Image Source: https://www.flickr.com/photos/max-goldberg/24490975695/

Image Source: https://www.flickr.com/photos/max-goldberg/24490975695/

The latest poll results from Quinnipiac University reveal that, overall, public leanings towards presumptive presidential nominees Donald Trump and Hillary Clinton are about evenly split — but within certain demographics, the two are extremely polarized.

Republican candidate Donald Trump secured a mere 1% of African-American support in the poll of 1,610 registered voters, released June 29. Clinton, on the other hand, was backed by 91% of African-Americans surveyed.
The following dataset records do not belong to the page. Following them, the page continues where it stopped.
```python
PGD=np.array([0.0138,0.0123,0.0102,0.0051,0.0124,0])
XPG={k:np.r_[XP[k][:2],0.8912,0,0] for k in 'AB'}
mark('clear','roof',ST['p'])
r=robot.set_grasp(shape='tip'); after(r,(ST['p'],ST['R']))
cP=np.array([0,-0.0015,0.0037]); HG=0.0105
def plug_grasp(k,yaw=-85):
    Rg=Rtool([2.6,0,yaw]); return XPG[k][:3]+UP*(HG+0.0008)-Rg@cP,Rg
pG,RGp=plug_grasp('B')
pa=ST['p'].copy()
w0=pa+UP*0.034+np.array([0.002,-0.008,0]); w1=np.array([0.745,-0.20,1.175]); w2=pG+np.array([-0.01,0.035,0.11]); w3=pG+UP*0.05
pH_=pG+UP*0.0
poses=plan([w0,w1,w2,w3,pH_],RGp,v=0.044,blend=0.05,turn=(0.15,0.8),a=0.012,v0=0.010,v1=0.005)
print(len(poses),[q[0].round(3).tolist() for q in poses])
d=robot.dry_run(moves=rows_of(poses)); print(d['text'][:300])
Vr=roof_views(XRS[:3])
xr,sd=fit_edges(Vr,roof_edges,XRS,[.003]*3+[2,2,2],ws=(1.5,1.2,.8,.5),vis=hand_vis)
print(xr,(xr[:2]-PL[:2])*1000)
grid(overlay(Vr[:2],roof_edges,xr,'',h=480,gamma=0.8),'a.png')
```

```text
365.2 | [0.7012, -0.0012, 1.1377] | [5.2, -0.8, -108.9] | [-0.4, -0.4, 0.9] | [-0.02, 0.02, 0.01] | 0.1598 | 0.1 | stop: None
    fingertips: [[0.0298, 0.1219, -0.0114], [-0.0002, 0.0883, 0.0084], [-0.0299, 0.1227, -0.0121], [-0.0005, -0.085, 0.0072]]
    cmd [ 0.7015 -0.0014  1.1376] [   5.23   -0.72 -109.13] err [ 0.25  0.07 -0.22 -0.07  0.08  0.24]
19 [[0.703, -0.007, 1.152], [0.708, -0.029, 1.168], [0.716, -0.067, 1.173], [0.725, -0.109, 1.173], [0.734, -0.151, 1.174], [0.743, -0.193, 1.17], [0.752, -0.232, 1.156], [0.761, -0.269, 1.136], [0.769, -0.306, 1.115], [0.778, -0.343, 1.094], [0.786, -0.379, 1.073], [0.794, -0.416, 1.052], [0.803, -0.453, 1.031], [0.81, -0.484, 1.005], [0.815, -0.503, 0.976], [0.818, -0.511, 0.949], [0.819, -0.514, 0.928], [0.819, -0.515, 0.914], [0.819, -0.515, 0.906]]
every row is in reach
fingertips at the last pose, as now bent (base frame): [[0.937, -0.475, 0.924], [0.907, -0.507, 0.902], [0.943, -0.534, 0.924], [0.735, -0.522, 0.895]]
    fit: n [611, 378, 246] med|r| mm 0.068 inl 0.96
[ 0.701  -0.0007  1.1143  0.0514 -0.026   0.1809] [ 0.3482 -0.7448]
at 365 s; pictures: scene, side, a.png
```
“You’re not going to find a lot of black people who openly support Donald Trump,” Pastor Mark Burns, an African-American preacher and Trump supporter in South Carolina, told the NY Daily News. “If they openly supported Donald Trump, they’d get viciously attacked within their own community.”

While Republicans have historically had a difficult time garnering the black vote, Trump’s current statistics may make him the least-popular candidate among African-Americans ever. Mitt Romney, who ran against an incumbent Barack Obama in 2012, earned 6% of the black vote, while Senator John McCain secured only 4% back in 2008.

Trump, however, leads over Clinton in the white male demographic, 56% to her 25%, as well as among voters over age 50.

Clinton showed stronger among white women (42%), Hispanics (50%), voters with college degrees (47%), and Millennials (48%) — half of whom admit to counting on social media for consumer decisions and 60% of whom use social networks to stay up-to-date on media brands.

All told, however, Trump and Clinton currently seem to be running neck-and-neck, with Trump gaining an overall 40% of voter support and Clinton with a slight advantage at 42%. The poll, the authors note, has a two-point margin of error.

“It would be difficult to imagine a less flattering from-the-gut reaction to Donald Trump and Hillary Clinton,” Tim Malloy, assistant director of the Quinnipiac University poll, told the New York Times. “Voters find themselves in the middle of a mean-spirited, scorched-earth campaign between two candidates they don’t like.”